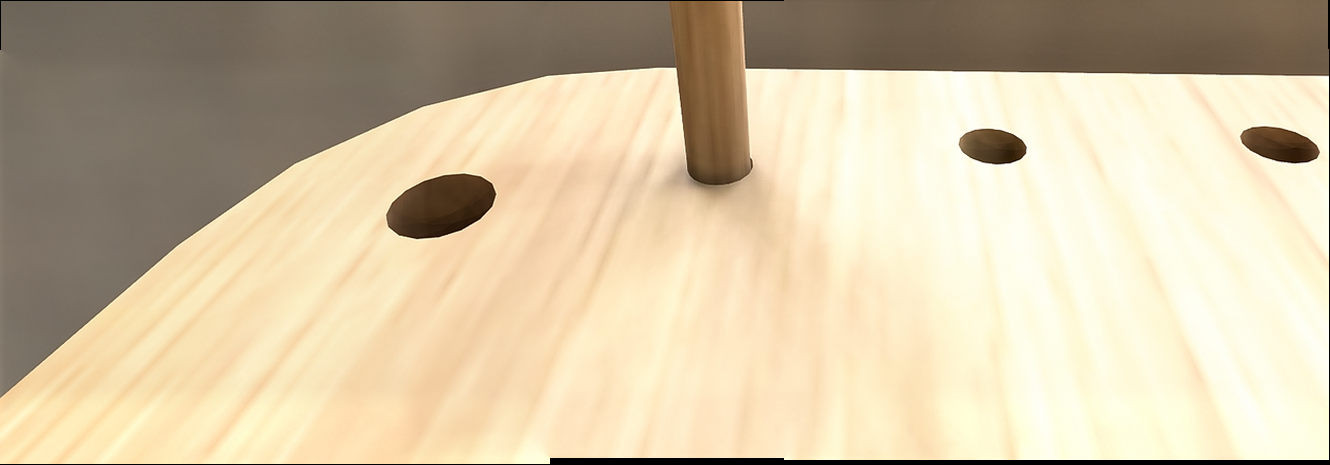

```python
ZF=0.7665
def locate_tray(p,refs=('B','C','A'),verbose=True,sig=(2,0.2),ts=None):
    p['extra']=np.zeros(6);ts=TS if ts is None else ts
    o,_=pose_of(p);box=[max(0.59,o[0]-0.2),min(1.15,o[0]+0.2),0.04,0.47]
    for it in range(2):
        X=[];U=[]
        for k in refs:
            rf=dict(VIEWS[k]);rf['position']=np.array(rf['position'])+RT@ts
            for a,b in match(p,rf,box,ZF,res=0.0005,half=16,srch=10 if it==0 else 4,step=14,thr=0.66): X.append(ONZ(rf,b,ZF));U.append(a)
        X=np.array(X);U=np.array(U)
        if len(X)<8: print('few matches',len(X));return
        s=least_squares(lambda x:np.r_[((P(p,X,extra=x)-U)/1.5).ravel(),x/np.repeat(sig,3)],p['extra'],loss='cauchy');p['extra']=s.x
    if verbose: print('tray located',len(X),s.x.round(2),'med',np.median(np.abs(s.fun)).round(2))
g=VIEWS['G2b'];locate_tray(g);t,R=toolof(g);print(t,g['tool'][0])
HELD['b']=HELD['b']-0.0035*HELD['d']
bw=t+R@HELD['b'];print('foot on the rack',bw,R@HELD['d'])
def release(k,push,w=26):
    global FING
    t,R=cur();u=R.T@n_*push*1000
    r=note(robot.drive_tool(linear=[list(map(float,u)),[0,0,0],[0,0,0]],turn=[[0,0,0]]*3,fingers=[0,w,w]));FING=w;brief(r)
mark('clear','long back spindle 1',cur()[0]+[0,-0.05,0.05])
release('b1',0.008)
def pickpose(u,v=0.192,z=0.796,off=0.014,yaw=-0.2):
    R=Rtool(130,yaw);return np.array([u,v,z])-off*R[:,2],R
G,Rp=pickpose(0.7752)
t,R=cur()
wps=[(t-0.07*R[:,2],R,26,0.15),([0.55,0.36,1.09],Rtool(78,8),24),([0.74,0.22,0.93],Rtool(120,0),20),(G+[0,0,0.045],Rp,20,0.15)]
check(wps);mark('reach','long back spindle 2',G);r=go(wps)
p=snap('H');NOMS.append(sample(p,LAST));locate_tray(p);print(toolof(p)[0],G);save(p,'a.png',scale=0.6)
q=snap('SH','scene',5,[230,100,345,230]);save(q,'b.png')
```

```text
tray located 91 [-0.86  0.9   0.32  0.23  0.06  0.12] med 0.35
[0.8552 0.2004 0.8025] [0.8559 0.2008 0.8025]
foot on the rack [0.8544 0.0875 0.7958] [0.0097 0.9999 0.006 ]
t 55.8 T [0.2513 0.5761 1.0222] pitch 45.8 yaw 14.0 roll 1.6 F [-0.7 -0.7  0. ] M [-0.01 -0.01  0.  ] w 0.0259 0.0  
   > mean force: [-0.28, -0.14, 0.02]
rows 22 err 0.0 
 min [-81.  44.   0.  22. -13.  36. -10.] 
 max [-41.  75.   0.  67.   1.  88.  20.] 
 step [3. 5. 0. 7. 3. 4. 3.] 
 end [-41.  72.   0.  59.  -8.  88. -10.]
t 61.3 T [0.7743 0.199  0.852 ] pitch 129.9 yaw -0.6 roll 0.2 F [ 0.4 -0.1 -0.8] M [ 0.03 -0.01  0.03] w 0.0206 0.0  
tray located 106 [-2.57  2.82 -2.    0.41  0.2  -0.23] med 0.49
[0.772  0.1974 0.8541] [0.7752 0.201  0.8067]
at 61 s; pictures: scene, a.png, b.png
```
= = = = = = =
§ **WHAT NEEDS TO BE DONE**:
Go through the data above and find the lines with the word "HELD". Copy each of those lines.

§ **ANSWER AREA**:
HELD['b']=HELD['b']-0.0035*HELD['d']
bw=t+R@HELD['b'];print('foot on the rack',bw,R@HELD['d'])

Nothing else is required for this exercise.